Anna and Sigmund Freud on their way into exile, June 1938

The rise of fascism

The collapse of the Austro-Hungarian empire in 1918 had brought a wave of educational reform, opening up new possibilities for progressively-minded teachers and psychoanalysts like Anna Freud.

Sadly, it was short-lived. The 1930s saw right-wing and increasingly militarised factions gaining power in Vienna. In 1932, the Matchbox School shut down. In 1938, Austria was taken over by the Nazis and the Freud family had to flee.

After a brief scramble to make arrangements and obtain travel documents, the family arrived in London in 1938, settling at 20 Maresfield Gardens in Hampstead (now the Freud Museum).

In early September 1939, the Second World War broke out, and a few weeks later Sigmund Freud died.

Anna quickly settled down to work in her new home. “England is indeed a civilised country,” she wrote, “and I am naturally grateful that we are here. There is no pressure of any kind and there is a great deal of space and freedom ahead.”

The Hampstead Clinic

After the outbreak of war Anna set up the Hampstead War Nursery, which provided foster care for over 80 children of single-parent families.
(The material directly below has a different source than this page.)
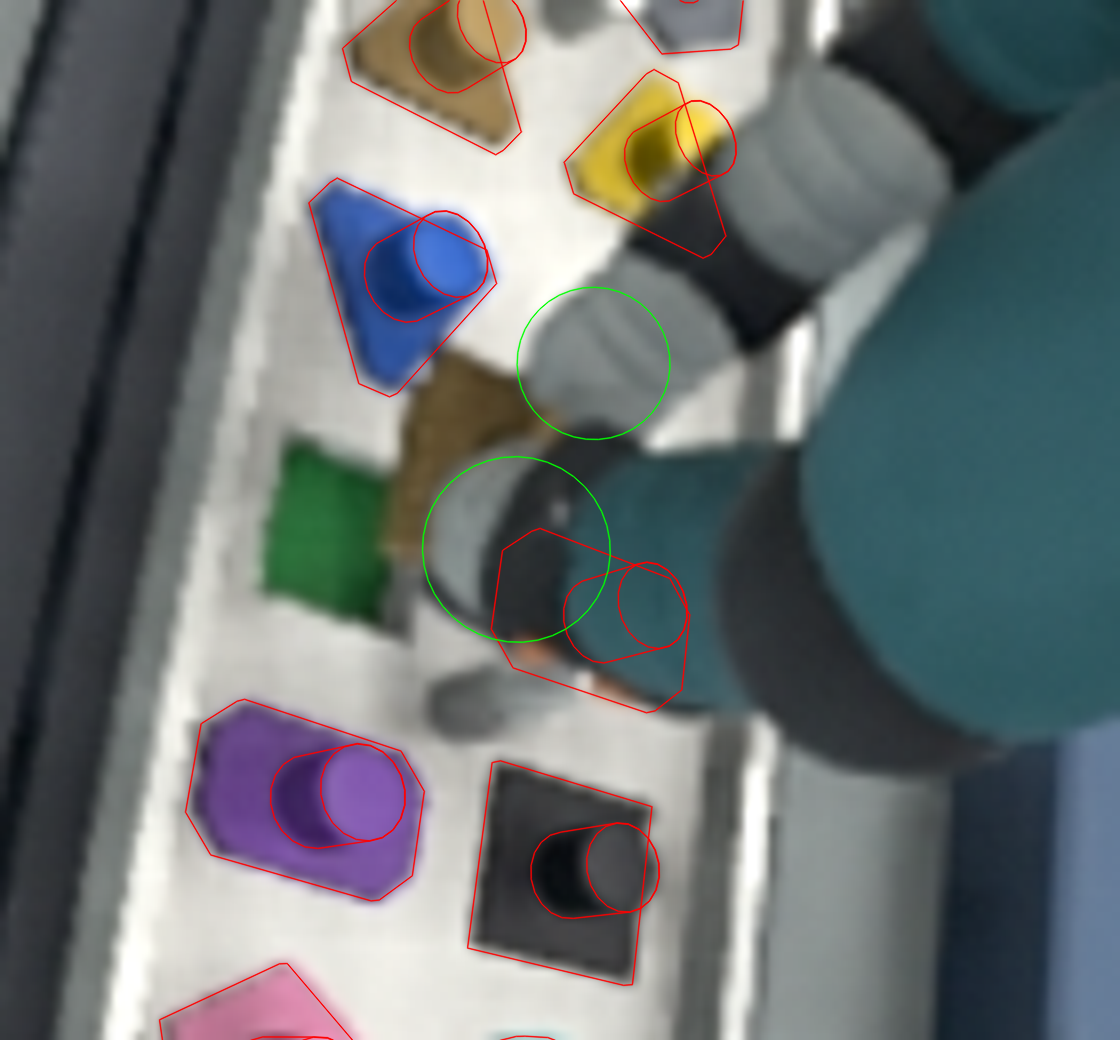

She aimed to help the children form attachments by providing continuity of relationships with the helpers and by encouraging mothers to visit as often as possible.
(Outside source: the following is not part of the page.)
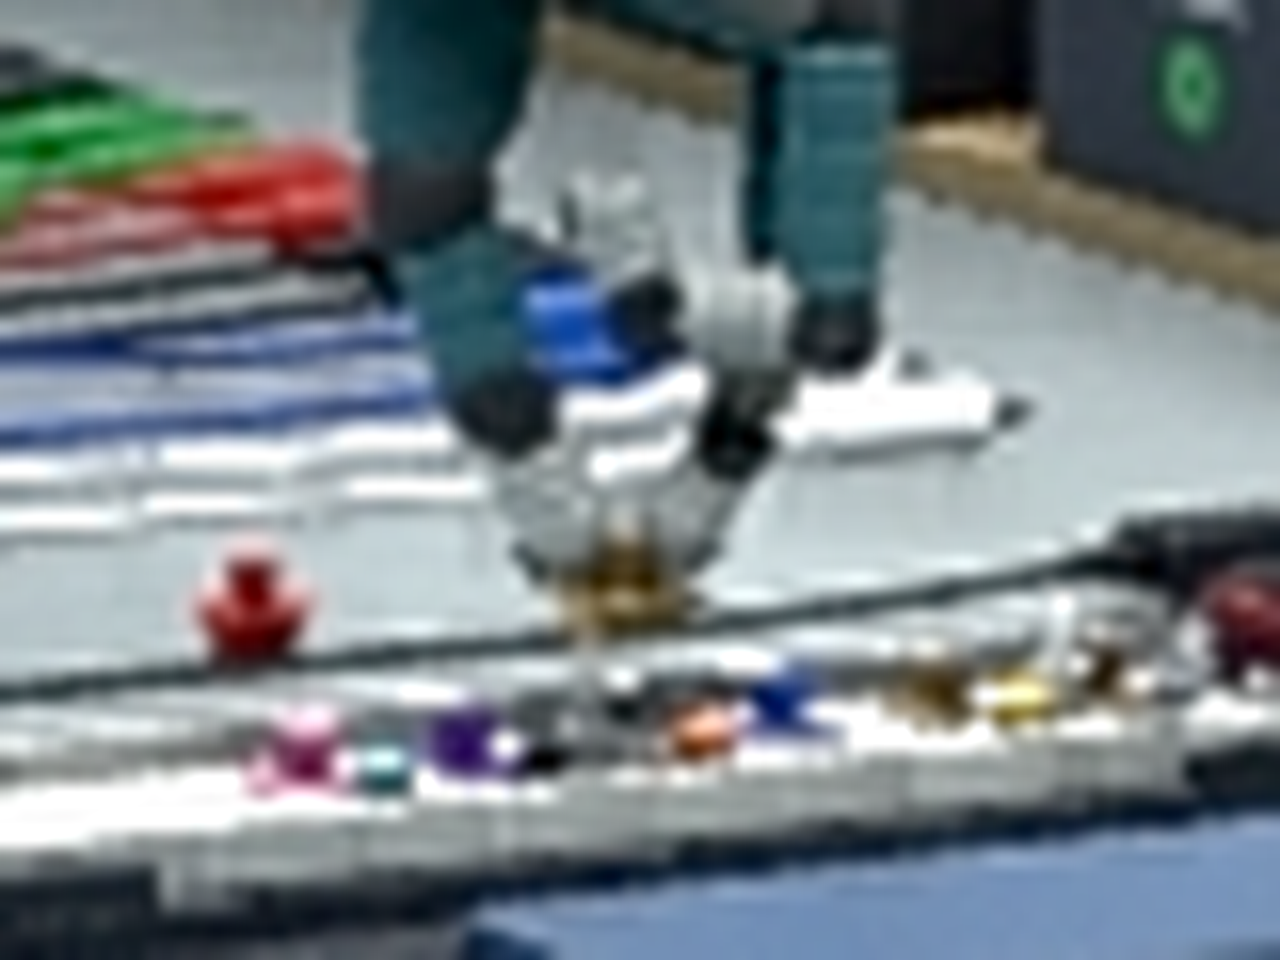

Together with Dorothy Burlingham she published studies of the children under stress in Young Children in Wartime and Infants without Families. Later she was to say:

“I have been especially fortunate all my life. From the very beginning, I was able to move back and forth between practice and theory.”

The Freud-Klein controversy

Psychoanalysis was already established in England when Anna Freud arrived. A key figure in British psychoanalysis was Melanie Klein.

Klein was especially interested in child analysis, and her views were sharply opposed to those of Anna Freud.

Against the background of the Second World War, the growing differences between Anna Freud and Melanie Klein were debated in a series of scientific meetings, which later became known as the ‘Controversial Discussions’.

The psychoanalyst Margaret Little later recalled:

“The first scientific meeting of the British Psycho-Analytical Society that I attended was a noisy evening with bombs dropping every few minutes and people ducking as each crash came. In the middle of the discussion someone I later came to know as D.W. stood up and said, ‘I should like to point out that there is an air raid going on,’ and sat down. No notice was taken, and the meeting went on as before!”

The ‘Controversial Discussions’ ended with a formal division within the British Psychoanalytical Society, between the Anna Freudians, the Kleinians and the independents. This division continues to this day.